Information about the current selection can be found, even before/after using the selection tools. In Gimp 2.10, this data is exposed using the pdb.gimp_selection_bounds()
function, which can be run from the Python Console (Filters/Python-Fu/Console):
>>> [pdb.gimp_selection_bounds(img) for img in gimp.image_list()]
[(1, 124, 180, 310, 257)]
The 1
here indicates that the selection is not empty, the 124
and 180
show the x and y starting points for the selection, and the 310
and 257
show the x and y ending points for the selection. Note that no matter how complex your selection is, you will still only get back information for a single rectangle encompassing all components of the selection.
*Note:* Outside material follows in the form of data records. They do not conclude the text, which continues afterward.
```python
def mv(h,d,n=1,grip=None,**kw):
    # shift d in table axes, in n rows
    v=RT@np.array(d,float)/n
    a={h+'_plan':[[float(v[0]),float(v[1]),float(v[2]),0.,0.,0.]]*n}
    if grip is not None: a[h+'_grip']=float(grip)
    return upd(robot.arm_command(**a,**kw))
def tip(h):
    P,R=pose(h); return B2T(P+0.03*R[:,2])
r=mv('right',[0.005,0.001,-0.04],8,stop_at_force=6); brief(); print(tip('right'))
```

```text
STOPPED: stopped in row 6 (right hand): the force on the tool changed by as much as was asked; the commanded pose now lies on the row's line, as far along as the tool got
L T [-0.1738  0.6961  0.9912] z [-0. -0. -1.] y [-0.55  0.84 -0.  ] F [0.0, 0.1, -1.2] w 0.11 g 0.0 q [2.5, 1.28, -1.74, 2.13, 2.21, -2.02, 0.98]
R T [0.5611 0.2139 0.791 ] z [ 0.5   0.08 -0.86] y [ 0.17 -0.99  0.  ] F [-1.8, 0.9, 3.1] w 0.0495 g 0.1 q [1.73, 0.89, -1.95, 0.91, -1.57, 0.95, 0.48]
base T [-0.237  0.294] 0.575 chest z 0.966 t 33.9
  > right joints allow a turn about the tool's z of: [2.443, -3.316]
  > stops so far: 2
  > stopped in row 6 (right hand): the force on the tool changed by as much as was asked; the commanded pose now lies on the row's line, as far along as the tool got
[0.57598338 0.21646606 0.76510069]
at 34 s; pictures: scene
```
If you feather a selection, the dimensions will expand to cover even the slightest % selected pixels. There will be more than one entry in the list if you have more than one image open.
>>> pdb.gimp_selection_bounds(gimp.image_list()[0])
(1, 98, 130, 254, 216)
If you know what index the image you care about is in the gimp image list, you can pick it out directly so you don't have to sift through the others.
>>> bounds = [pdb.gimp_selection_bounds(img) for img in gimp.image_list()]
>>> [(bool(b[0]), b[3] - b[1], b[4] - b[2]) for b in bounds]
[(False, 1920, 1080)]
With a little extra work, we can calculate the size of the selection based on the bounds we get back. Here we see that there is no selection; the dimensions of the image are shown instead.
>>> bounds = [pdb.gimp_selection_bounds(img) for img in gimp.image_list()]
>>> [(bool(b[0]), b[3] - b[1], b[4] - b[2]) for b in bounds]
[(True, 186, 77)]
Here we see that there is a selection, and the width and height of the current selection are calculated.
All of this can also be run from the Script-Fu console, but the code will look a little different. For more frequent use, I would recommend creating a plugin to pop up an info box and assigning a keyboard shortcut, but that's a solution I'll leave to the reader.